The construction industry is the second largest industry in India after agriculture. It contributes significantly to the national economy and generates a lot of job opportunities. The products of the construction industry form investments or capital goods. Hence the construction section plays a significant role in output generation and employment.
Using new technologies and deploying new project management strategies has made it possible to undertake large-scale projects. Even though the industry is well developed in terms of providing job opportunities and contributing to the nation’s Gross Domestic Product (GDP), there are still some issues that the construction industry hasn’t been able to solve or has been solved. Still, they cannot implement the plan due to the lack of funding available to them. Such challenges include disaster-resilient construction, affordable housing, water management, and mass transportation.
Building and civil engineering are two broad categories of the construction industry. Building refers to projects that involve houses, offices, shops, hospitals, nuclear power plants, etc. Civil engineering applies to all other built structures like roads, bridges, tunnels, dams, canals, etc.

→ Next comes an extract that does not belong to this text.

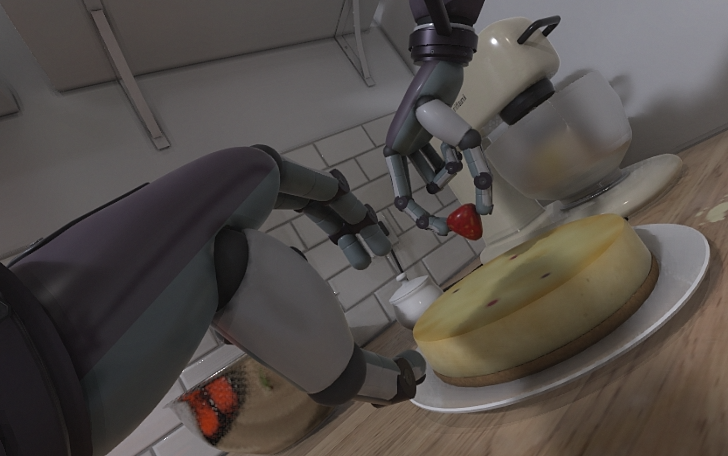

Liberalisation of the Indian economy helped in the inflow of foreign and domestic investment into infrastructure projects employment in the construction sector touched million by the year and continues to grow. The construction industry, being labour-intensive, demands both skilled and unskilled labour. In the past years, there wasn’t enough skilled labor available to be employed, in the construction industry.

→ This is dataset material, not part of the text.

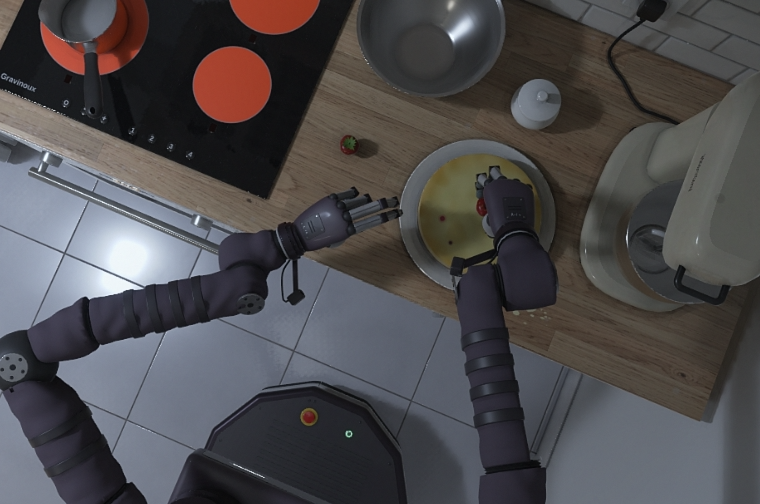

However that isn’t the case anymore. Technical institutions like the Indian Institute of Technology and the National Institute of Technology (IITs and Nits) were set up through funding by the government. It enabled more people to get educated in the technical fields at an affordable fee, bridging the gap between the availability of skilled and unskilled labour. Due to the promotion of technical education by the governments, even private institutions started coming up, thus increasing the number of intakes per year. This meant that more graduates would pass out every year in the country. This was helpful for an economy like India, which had a high demand for skilled labour.
The number of graduates per year gradually increased, but the number of job opportunities available remained the same. This led to the saturation of the construction industry, which further led to many educated individuals remaining unemployed for a long time, even after graduation. Since the Indian economy could not absorb all the graduates into the construction industry, people who didn’t get job opportunities started migrating to foreign countries in search of better job opportunities with better remuneration. This further proved fatal to the Indian economy, which is still developing, leading to a brain drain.
Even if there are enough job opportunities available, it’s common knowledge that several construction industry individuals are underpaid for their work. Moreover, in specific scenarios, there is a vast disparity between the salaries of a male and female doing the same job.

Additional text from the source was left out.